A Scalable Approach for Outlier Detection in Edge Streams Using Sketch-based Approximations

Abstract

Dynamic graphs are a powerful way to model an evolving set of objects and their ongoing interactions. A broad spectrum of systems, such as information, communication, and social, are naturally represented by dynamic graphs. Outlier (or anomaly) detection in dynamic graphs can provide unique insights into the relationships of objects and identify novel or emerging relationships. To date, outlier detection in dynamic graphs has been studied in the context of graph streams, focusing on the analysis and comparison of entire graph objects. However, the volume and velocity of data are necessitating a transition from outlier detection in the context of graph streams to outlier detection in the context of edge streams–where the stream consists of individual graph edges instead of entire graph objects. In this paper, we propose the first approach for outlier detection in edge streams.

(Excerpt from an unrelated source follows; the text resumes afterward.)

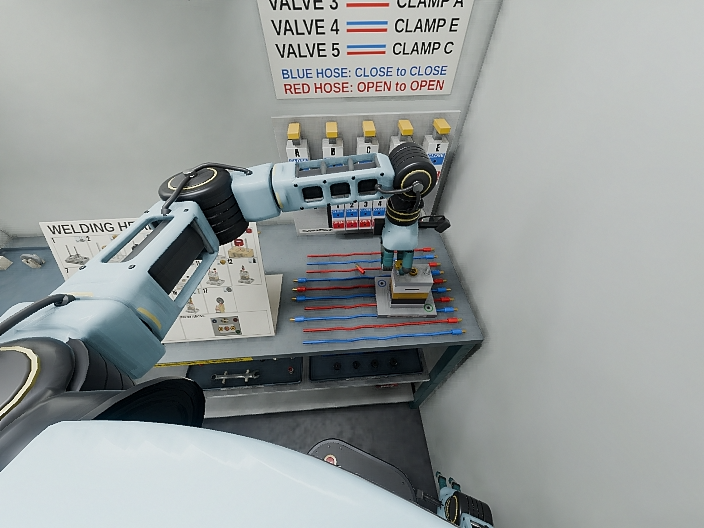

We first describe a highlevel model for outlier detection based on global and local structural properties of a stream. We propose a novel application of the Count-Min sketch for approximating these properties, and prove probabilistic error bounds on our edge outlier scoring functions. Our sketch-based implementation provides a scalable solution, having constant time updates and constant space requirements. Experiments on synthetic and real world datasets demonstrate our method’s scalability, effectiveness for discovering outliers, and the effects of approximation.